Center Events: Speaker Series
Marilyn Cochran-Smith (Boston College)
Teacher Education for the 21st Century: What's Research Got To Do With
It?
October 17, 2002
Marilyn
Cochran-Smith is Professor of Education and Director of the Doctoral Program
in Curriculum and Instruction at Boston College, where she teaches courses
and directs numerous doctoral dissertations. An active researcher and
participant in the national and international teacher education community,
Cochran-Smith is past Vice President of the American Educational Research
Association (AERA) for Division K (Teaching and Teacher Education) and its
current Chair of Publications. She is also the editor of The Journal of
Teacher Education and serves on several editorial boards. Dr. Cochran-Smith
is a member of the advisory board for the Carnegie Foundation's program to
document the scholarship of teaching and learning by K-12 teachers and
teacher educators. She is co-chair of AERA's National Consensus Panel on
Teacher Education, and is a member of the National Academy of Education's
Committee on Teacher Education.
Dr. Cochran-Smith has written award-winning articles and
books on issues of diversity in teaching and teacher education as well as on
teacher research, teacher learning, and the growth and development of
knowledge for teaching. Several of her recent publications, including those
in Teaching and Teacher Education, Educational Researcher, and the
Educational Policy Analysis Archives focus on outcomes and research evidence
in teacher education as well as on competing agendas for teacher education
reform. Dr. Cochran-Smith is a frequent presenter and keynote speaker,
recently at the “Challenging Future of Teacher Education Worldwide” at the
University of New England in New South Wales, Australia, the annual
conference of the National Association for Research on Science Teaching, and
the annual meeting of the New England Educational Research Organization.

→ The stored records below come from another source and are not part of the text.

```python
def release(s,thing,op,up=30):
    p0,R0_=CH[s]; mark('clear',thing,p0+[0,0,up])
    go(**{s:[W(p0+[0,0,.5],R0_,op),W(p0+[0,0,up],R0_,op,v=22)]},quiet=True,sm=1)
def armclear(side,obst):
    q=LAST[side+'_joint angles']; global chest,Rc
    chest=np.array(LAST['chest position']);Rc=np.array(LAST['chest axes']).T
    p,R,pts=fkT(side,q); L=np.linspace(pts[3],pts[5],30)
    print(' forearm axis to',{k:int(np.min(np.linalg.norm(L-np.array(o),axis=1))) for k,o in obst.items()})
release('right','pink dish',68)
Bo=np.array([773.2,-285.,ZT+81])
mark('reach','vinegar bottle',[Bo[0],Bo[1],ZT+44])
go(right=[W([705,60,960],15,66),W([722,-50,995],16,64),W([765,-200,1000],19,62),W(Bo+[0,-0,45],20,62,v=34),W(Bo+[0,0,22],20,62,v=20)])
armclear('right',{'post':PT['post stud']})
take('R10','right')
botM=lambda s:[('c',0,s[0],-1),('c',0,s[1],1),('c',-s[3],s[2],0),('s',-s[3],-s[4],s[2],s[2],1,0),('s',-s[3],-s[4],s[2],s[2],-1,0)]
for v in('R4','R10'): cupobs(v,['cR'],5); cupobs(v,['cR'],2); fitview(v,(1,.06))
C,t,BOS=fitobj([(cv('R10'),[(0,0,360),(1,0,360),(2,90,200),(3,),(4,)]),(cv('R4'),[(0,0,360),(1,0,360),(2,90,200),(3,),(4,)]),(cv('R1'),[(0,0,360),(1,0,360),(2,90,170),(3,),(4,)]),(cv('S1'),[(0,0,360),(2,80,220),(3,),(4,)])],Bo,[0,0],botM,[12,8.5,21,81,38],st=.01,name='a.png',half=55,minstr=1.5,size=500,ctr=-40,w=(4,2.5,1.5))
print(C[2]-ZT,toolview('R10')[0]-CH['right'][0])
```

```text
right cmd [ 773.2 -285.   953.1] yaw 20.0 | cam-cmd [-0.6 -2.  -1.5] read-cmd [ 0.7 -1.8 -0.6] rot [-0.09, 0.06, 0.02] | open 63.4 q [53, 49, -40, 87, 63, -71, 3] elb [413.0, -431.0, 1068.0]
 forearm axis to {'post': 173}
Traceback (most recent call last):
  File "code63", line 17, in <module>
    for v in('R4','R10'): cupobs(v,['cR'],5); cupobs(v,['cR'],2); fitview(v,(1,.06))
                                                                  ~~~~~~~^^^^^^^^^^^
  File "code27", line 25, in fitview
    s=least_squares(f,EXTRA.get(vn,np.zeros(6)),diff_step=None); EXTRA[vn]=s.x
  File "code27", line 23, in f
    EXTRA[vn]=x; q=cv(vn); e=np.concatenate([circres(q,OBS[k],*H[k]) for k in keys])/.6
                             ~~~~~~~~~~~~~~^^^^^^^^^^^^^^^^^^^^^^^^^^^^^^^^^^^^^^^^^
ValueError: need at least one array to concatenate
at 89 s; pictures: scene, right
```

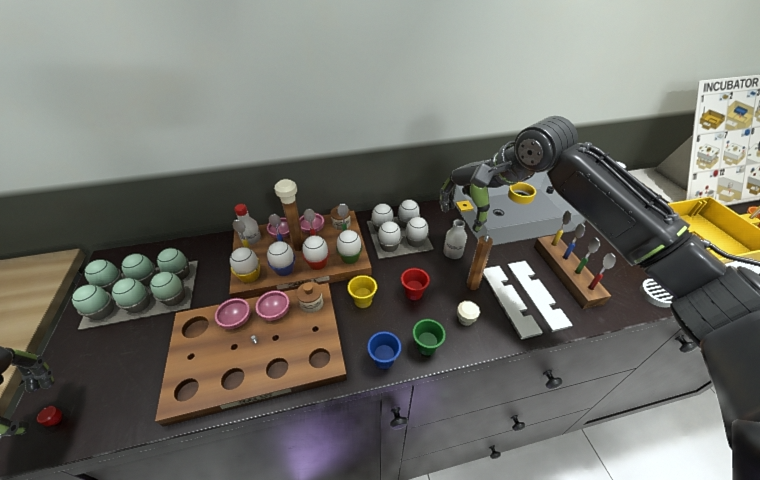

One of the most pressing issues in teacher education today
is the vigorous controversy among policy makers and others about whether or
not there is a research base that justifies particular practices related to
the preparation, certification, recruitment/retention, and entry routes of
teachers. Differing conclusions about the research base--and what it
indicates--have been widely publicized and have influenced policy at both
the local and larger levels. What people mean when they talk about “the
research base” and/or “the evidence” for teacher education, however, is not
always made explicit, and in fact, there are a number of different images of
“research” that are prevalent in the discourse. In this presentation,
Marilyn Cochran-Smith will identify five distinct meanings for research that
underlie current discussions about the research base for teacher education,
using metaphors as an organizational frame: research as weapon, research as
report card, research as warranty, research as foundation, and research as
stance. She will illustrate each of these with examples from current
research, policy and practice and also consider what the limitations and
potential of these are for helping to illuminate teacher education for the
new century.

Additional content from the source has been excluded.